Quelle joie de retrouver au disque le Chicago Symphony Orchestra ! La phalange mythique de Fritz Reiner, Georg Solti puis Daniel Barenboim était une des plus enregistrées au monde. Un violoniste du rang, intercepté dans un restaurant proche du Symphony center, nous confiait que, au début des années 80, l’orchestre était dans les studios chaque début de semaine. La crise des années 2000 est passée par là, les majors ont déserté, et c’est avec son label auto-produit que le CSO est désormais présent sur le marché. Mais d’une manière nettement plus parcimonieuse : la dernière parution remonte à plus de deux ans. Cet Otello capté en concert permet de constater que l’orchestre est toujours au même niveau d’excellence : les cuivres de la scène d’ouverture, les pizzicati de « Fuoco di gioia », les harpes sous « Ora e per sempre », tout est rendu avec une virtuosité impressionnante et une netteté tranchante, dans une prise de son parfaitement spatialisée.
A la tête de l’orchestre depuis peu, Riccardo Muti s’attache à préserver cette qualité technique, tout en la mettant au service d’un répertoire peu fréquenté par ses « Chicago boys », l’opéra italien. Cela nous vaut un Otello de feu, mené d’une baguette impérieuse, où tout claque, cravache, étincelle. Rarement l’écriture symphonique du dernier Verdi aura été aussi bien mise en valeur. Mais Muti est aussi un chef de théâtre, et la parure orchestrale étincelante ne couvre jamais le plateau.

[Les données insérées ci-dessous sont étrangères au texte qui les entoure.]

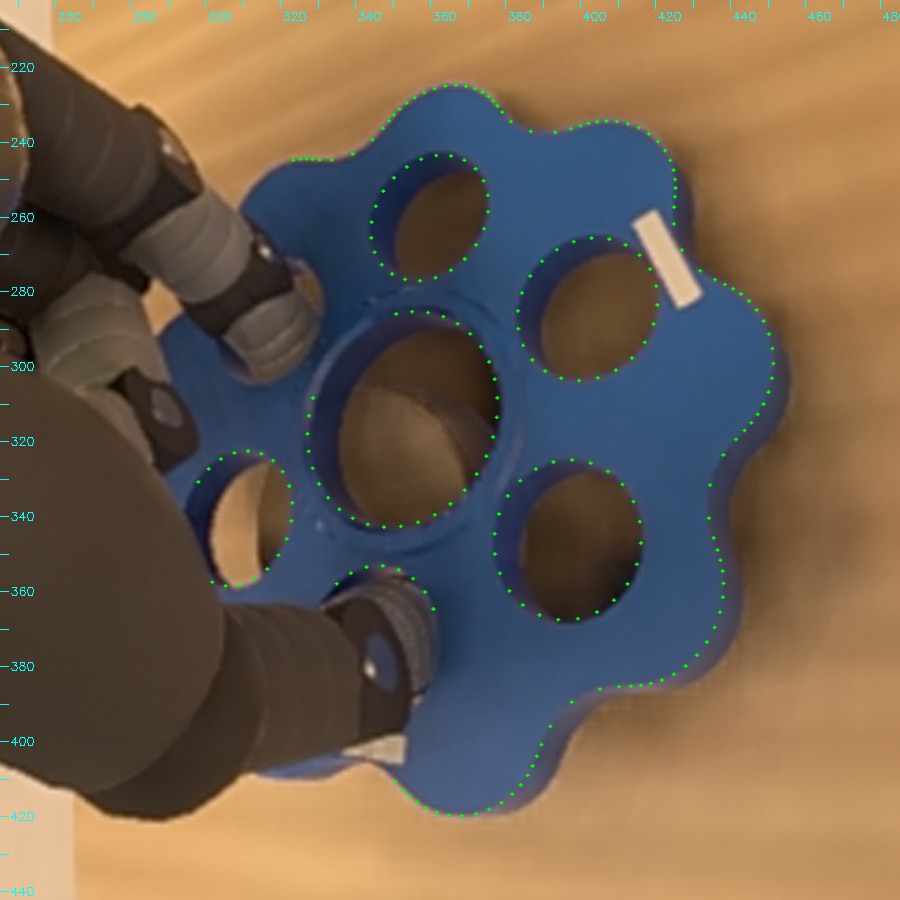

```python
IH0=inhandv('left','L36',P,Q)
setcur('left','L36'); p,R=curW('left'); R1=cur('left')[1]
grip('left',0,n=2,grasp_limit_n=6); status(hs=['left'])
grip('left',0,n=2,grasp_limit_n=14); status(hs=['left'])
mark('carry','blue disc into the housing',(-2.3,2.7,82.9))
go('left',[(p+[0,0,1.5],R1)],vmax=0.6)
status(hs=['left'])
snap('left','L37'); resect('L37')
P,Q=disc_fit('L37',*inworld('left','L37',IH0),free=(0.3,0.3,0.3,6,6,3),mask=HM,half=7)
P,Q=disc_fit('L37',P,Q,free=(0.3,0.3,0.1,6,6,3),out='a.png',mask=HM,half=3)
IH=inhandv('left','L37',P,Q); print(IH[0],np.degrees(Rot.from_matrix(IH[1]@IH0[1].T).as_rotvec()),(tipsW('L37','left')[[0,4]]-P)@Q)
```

Un plateau qui réserve des bonnes surprises, à l’aune d’un chant verdien qu’on dit en déclin. Le ténor russe Aleksandr Antonenko éblouit dès son entrée. Ce « Esultate » redouté par tous les ténors est lancé avec une assurance frondeuse qui ne se démentira pas tout au long des deux heures : voilà une voix solide et chatoyante, qui assure tous les aigus, mais qui offre en même temps une couleur barytonale dans certains passages, au point de se confondre parfois avec Iago, ce qui est une option parfaitement défendable quand on sait que beaucoup de commentateurs ont vu dans ce personnage le « reflet sombre » d’Otello. Au même niveau d’excellence, la Desdémone de Krassimira Stoyanova plane au-dessus des ensembles qui parsèment la partition, et nous bouleverse par sa fragilité au dernier acte. Le Cassio de , Juan Francisco Gatell est tout d’aisance et de séduction. Sa voix saine est bien celle d’un bel cantiste. Les seconds rôles sont tous excellents, et le chœur est déchaîné. Seule ombre au tableau : le Iago de Carlo Guelfi, qui donne l’image d’un personnage renfrogné, type méchant de cinéma. Abusant d’une voix nasale, il oublie la part de noblesse du rôle.
Cette minime réserve n’empêchera pas les lyricophiles de goûter un coffret de premier plan, qui clôture en beauté l’année Verdi.